Sanskritization and Brahmanization of native culture were not limited to Kerala alone; the entirety of south India went through it as corroborated by the Skanda Purana (among other texts), which is a compilation of local lore from different areas of note, Brahmanized to force a fictionalized narrative of a homogeneous culture. In this fiction, the Brahmanized society was viewed as a pyramidal hierarchy with the brahmin on the top and the sudra at the bottom. Through Sanskritization, those lower on the hierarchy could move up vertically by willingly renouncing their native rituals, customs, traditions, and values to adopt Brahmanical ways.
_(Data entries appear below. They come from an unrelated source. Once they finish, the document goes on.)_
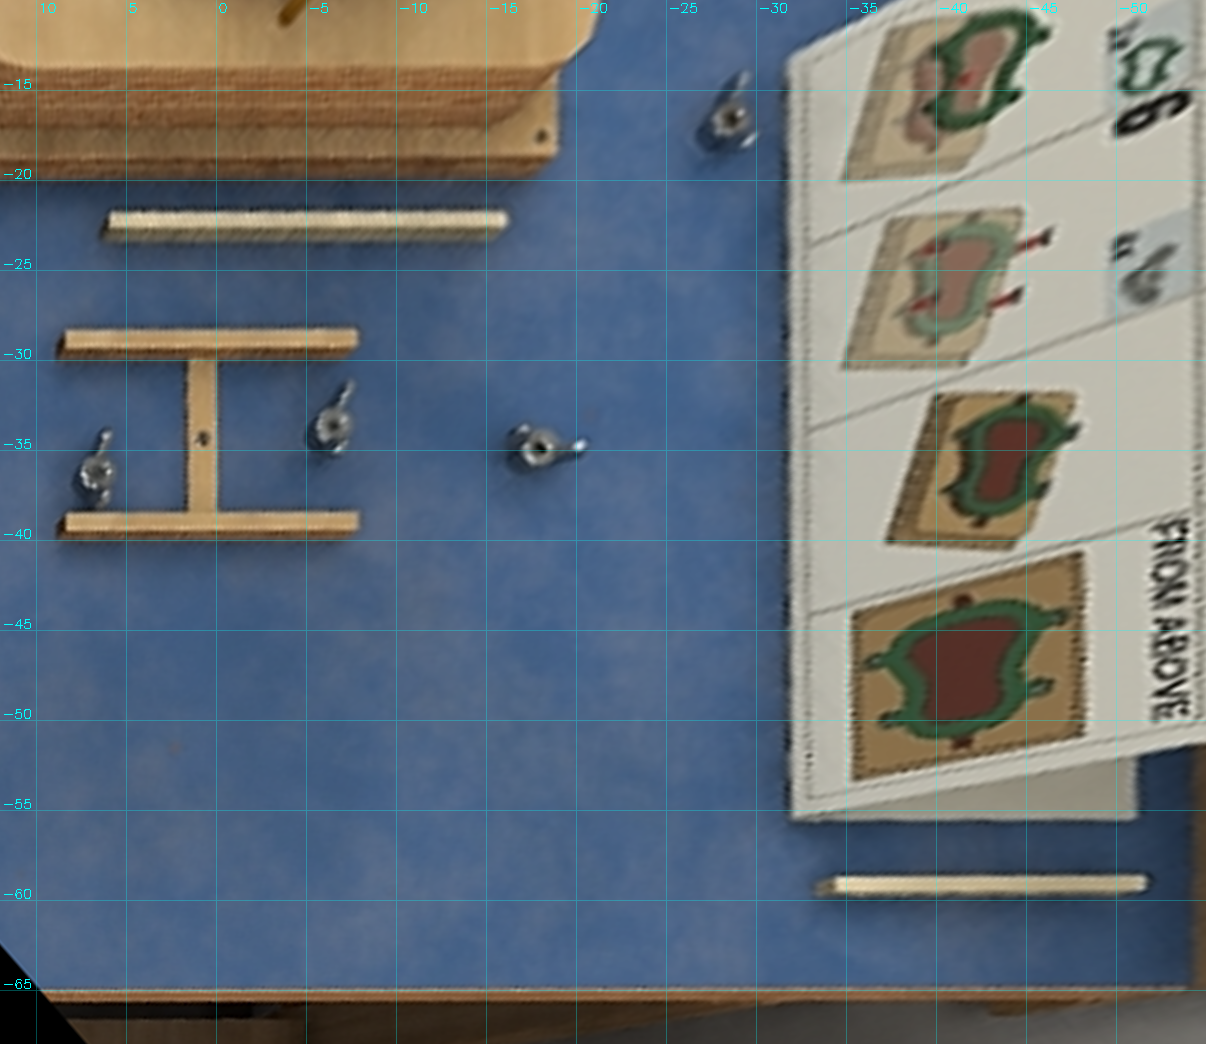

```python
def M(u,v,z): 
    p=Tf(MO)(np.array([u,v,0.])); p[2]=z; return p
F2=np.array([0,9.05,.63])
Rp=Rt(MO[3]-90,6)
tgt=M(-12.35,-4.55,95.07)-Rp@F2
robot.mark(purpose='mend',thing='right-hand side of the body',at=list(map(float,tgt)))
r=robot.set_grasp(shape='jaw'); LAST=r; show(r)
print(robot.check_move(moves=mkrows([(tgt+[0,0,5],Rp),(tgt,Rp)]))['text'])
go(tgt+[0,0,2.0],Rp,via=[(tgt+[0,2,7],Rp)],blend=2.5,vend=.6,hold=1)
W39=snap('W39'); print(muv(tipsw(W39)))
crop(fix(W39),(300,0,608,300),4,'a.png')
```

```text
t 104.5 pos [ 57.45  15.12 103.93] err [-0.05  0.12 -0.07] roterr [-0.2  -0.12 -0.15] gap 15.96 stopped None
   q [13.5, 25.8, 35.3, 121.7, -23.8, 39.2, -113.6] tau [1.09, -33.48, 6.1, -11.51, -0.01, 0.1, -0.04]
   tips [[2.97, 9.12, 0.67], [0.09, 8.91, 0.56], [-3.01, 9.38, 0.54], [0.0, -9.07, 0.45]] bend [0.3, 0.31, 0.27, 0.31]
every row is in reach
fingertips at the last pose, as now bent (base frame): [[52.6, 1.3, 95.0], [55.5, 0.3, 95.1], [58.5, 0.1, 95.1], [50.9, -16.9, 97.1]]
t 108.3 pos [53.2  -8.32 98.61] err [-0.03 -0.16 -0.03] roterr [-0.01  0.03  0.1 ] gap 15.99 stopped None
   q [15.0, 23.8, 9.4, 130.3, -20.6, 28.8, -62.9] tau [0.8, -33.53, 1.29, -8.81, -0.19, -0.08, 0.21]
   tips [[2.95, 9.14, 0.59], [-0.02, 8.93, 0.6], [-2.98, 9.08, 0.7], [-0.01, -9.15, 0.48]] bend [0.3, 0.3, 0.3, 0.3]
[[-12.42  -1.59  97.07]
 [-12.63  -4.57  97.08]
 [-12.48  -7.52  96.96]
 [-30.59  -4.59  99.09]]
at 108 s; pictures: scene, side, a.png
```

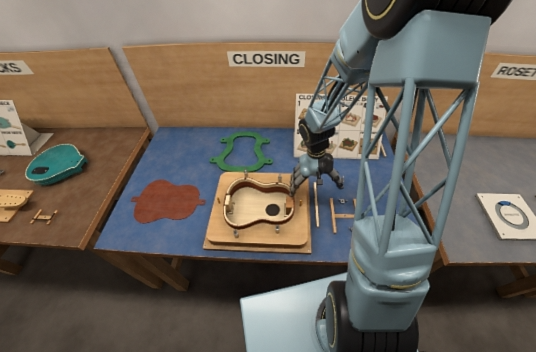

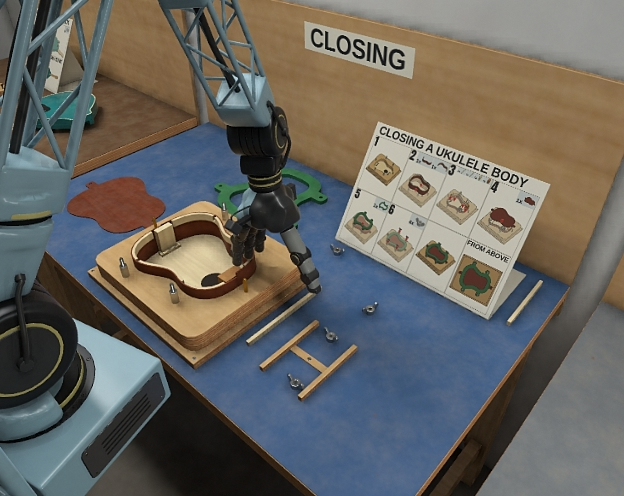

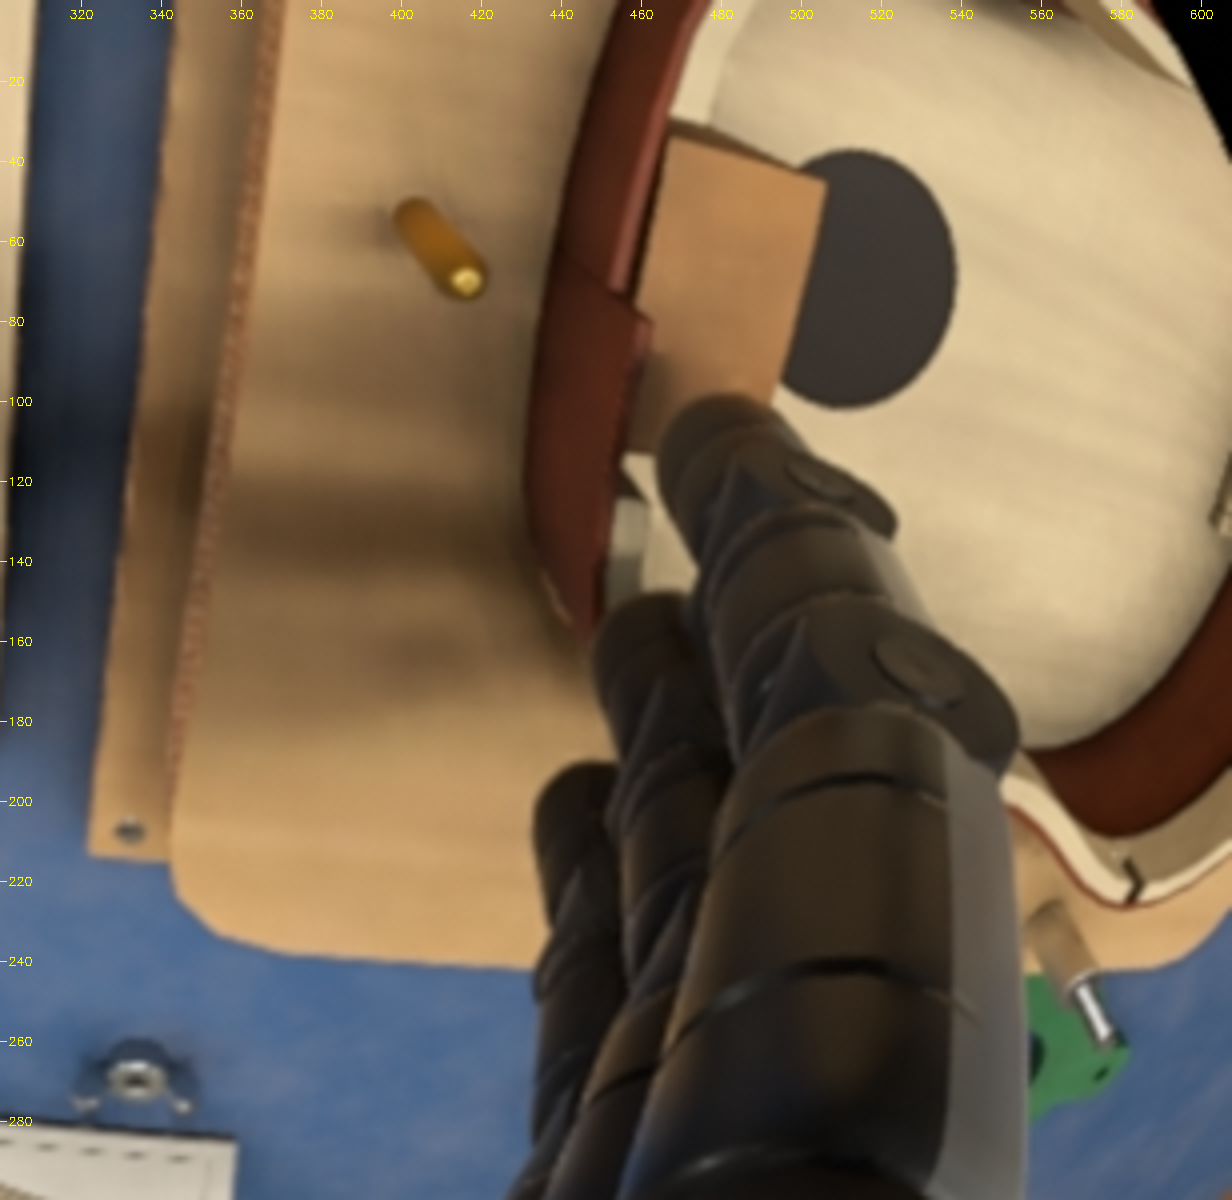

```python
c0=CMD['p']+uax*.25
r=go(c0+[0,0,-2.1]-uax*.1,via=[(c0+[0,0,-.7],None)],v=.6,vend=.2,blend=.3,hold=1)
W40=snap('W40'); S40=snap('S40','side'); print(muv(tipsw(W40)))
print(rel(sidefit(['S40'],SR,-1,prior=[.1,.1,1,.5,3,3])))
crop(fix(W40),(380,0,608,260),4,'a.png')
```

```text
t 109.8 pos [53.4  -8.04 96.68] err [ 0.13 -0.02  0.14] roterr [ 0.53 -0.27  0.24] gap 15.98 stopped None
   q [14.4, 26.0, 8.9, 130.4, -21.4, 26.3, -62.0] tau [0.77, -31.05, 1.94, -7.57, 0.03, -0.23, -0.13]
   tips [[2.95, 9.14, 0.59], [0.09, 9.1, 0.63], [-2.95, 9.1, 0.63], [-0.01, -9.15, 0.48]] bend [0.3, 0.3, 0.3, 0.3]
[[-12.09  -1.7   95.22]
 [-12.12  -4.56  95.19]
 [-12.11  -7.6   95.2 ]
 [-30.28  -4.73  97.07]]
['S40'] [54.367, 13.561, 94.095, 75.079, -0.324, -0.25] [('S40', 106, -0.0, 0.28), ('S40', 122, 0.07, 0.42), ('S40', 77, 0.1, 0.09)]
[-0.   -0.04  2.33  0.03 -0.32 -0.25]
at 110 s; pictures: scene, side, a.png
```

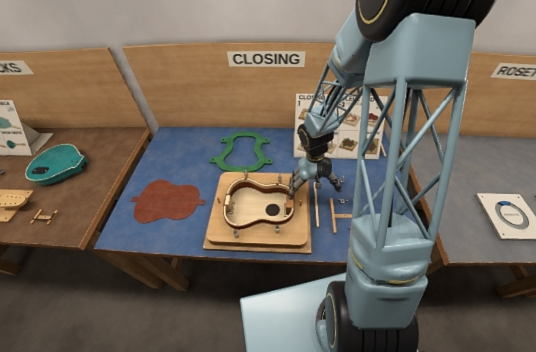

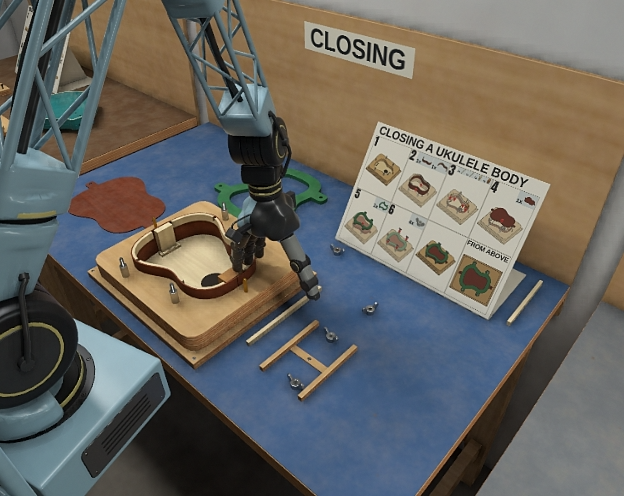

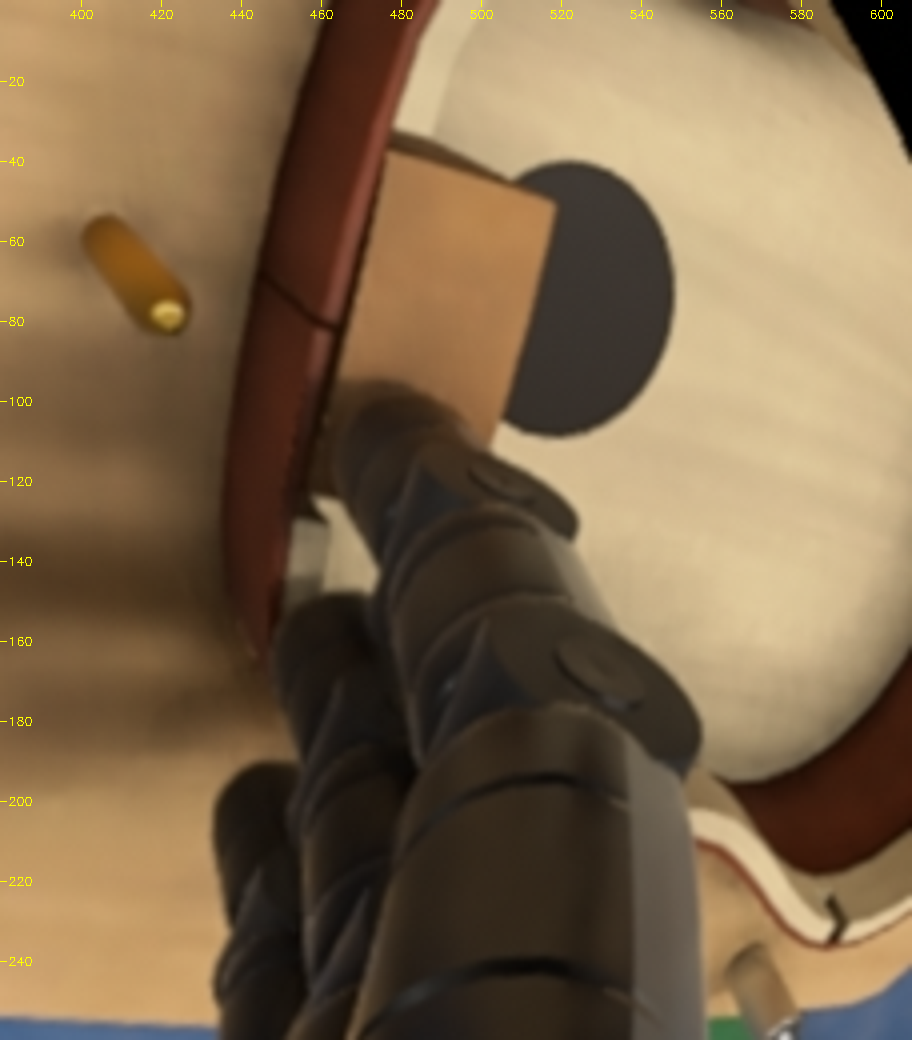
Thus, for example, buying into the myth of belonging to an antaralar ‘intermediate’ caste between brahmins and sudras, some in the ambalavasi and samantha communities in Kerala adopted the sacred thread of Nambuthiri brahmins although their matrilineal, pharaonic Egyptian heritage had absolutely no history of Vedic Hinduism.

In order to present Sanskritization as a legitimate path, the target culture had to be Brahmanized first. The brahmins had to become an integral part of society so that they would be viewed as one of the natives; yet, at the same time, they were to be seen as different by virtue of their higher status. The process by which this dichotomy was historically achieved in south India was by translating local lore into Sanskrit to conform them to a larger Hindu tradition while simultaneously injecting it with Puranic motifs and brahmin glory. Thus, Parasurama, brahmin avatar of the Puranic god Vishnu, became the creator of Kerala; by that one act of historical appropriation, any tie to a non-Hindu past was utterly severed.

Yet, the past could not have been rewritten so blatantly had not historical loss of memory resulted from social amnesia. Languages changed, old words took on new meanings, creative storytellers reinterpreted oral myths, natural calamities damaged historical documents, time eroded memories, new prejudices colored old beliefs, shifting economies altered public sentiment, and the contemporary rhetoric of the historical writer’s present subtly influenced his words about the past. Before long, the story told became different from what actually had come to pass. Perhaps Puranic stories might have filled this void of collective memory, breathing new life into the jaded, albeit authentic, version of native history.

In the more everyday sphere, Sanskritizing involved translating native names in local lore into Sanskrit by various means: altering the whole name by either linear translation (e.g., Panaikkad ‘palm forest’ = Talavrnda ‘palm forest’) or mistranslation (e.g., Kocci ‘small’ = Balapuri ‘small town’); partially translating a compound word (e.g., Konkanahalli = Konkanapura); perverting mythological native names with the closest sounding Sanskrit terms and corresponding meanings to localize north Indian mythology (e.g., Pandiyan = Pandya, hence derived from Pandu); and substituting the native name by an entirely new, unrelated Sanskrit name.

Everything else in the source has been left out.